Aucun plan de l'aménagement de la Commune n'est officiellement
communiqué. Des lois, des décrets, des arrêtés,
promulgués par le pouvoir central et qui concernent la Commune ne sont
que circonstanciellement respectés.
La voierie communale ne fonctionne pas. Dans la période
post séisme, les déchets urbains sont gérés par
quelques ONG et OI à travers des programmes de Cash for work qui
n'atteignent que le Centre-Ville de la Commune. Les Sections Communales
éloignées du Centre
ville sont des laissées-pour-compte, car elles ne sont
pas en mesure de fournir la visibilité exigée des ONG et OI. Les
ménages des ces Sections Communales éloignées (formant 80%
du territoire) sont contraints de traverser toute la Commune de
Croix-des-Bouquets avec leurs déchets afin de les déposer dans
une poubelle d'une Commune limitrophe, Tabarre ou Petion Ville, par exemple.
La majorité des routes étant en terre battue
sont péniblement trouées.
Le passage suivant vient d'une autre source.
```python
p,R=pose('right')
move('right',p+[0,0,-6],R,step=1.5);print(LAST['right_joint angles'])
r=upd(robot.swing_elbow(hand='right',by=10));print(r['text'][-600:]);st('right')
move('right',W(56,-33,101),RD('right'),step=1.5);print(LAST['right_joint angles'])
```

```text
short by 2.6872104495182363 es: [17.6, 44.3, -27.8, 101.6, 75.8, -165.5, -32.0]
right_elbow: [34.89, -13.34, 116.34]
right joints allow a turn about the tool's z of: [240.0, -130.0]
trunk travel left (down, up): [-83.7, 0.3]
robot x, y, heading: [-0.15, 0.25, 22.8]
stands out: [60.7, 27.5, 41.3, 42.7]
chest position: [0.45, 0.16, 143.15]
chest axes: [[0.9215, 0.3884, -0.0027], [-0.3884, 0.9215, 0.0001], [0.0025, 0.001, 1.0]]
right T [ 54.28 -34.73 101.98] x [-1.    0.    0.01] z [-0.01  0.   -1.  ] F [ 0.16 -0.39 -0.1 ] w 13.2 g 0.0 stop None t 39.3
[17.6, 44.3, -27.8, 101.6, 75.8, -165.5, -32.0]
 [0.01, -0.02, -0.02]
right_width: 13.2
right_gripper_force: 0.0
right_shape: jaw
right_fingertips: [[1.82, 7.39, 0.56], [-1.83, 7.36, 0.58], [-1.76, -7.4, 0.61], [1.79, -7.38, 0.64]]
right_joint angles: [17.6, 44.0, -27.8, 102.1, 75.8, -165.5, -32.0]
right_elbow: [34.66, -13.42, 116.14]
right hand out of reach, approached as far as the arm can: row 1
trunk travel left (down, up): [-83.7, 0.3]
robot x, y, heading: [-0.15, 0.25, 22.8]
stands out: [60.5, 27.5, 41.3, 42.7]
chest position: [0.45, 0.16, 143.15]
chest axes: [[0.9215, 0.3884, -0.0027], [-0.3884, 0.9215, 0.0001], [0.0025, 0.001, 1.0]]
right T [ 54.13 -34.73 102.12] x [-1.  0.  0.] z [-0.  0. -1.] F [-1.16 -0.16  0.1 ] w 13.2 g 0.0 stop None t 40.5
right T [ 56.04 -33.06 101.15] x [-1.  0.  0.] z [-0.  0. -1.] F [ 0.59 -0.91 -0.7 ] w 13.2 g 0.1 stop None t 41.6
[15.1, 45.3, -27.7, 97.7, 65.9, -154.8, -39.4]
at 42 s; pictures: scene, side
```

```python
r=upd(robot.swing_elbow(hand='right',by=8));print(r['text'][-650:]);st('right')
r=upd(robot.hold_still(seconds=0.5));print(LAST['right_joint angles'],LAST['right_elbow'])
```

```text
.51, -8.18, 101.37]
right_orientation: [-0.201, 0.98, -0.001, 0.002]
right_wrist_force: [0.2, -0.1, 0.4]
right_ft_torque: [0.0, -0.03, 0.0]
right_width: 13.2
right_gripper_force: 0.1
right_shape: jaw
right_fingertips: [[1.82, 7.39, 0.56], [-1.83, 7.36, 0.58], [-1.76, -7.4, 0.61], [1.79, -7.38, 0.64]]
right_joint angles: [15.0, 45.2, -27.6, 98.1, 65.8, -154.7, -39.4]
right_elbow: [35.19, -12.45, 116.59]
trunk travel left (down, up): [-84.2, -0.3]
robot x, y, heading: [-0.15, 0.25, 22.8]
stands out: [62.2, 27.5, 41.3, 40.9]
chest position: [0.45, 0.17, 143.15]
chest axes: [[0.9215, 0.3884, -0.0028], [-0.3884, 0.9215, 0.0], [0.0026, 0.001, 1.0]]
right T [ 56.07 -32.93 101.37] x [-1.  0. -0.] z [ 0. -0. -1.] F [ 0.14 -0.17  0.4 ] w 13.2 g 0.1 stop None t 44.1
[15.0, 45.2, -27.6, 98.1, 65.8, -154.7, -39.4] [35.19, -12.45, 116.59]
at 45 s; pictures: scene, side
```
Les lots des immondices et les eaux
usées non canalisées freinent piteusement la circulation publique
aux moments des pluies. Les marchands sont entassés dans l'espace du
marché public (deuxième marché du pays après celui
de Croix-des-Bossales), aux moments des pluies, ils sont contraints
d'étaler leurs produits sur de boues contenant ordures et
excréments animaux et humains. Aux moments de sécheresse, ils
sont constamment exposés aux poussières contaminant et
malodorant. Il n'y a pas de toilettes publiques, les marchands s'arrangent pour
faire leurs besoins là où ils sont. La santé de la
collectivité est constamment menacée sans jamais interpeller la
conscience des responsables. Au niveau sécuritaire, les marchands sont
constamment rançonnés en plein jour où ils trouvent leurs
dépôts grand ouverts le matin et leurs marchandises
emportés. La police et la justice paraissant indifférentes
n'engagent aucune action préventive ou punitive.
La population crucienne évolue dans une méfiance
collective par rapport aux autorités publiques en
générale, et des autorités municipales en particulier qui
sont accusées de n'être que promptes à faire payer des
taxes, à confisquer des biens sans fournir des services en retour. Il a
été constaté que les citoyens de Croix-des-Bouquets font
tout pour éviter d'être en contact avec les autorités
publiques en général et des autorités municipales en
particulier. Cet évitement constant s'explique par toute une multitude
de causes qu'on élucidera plus loin.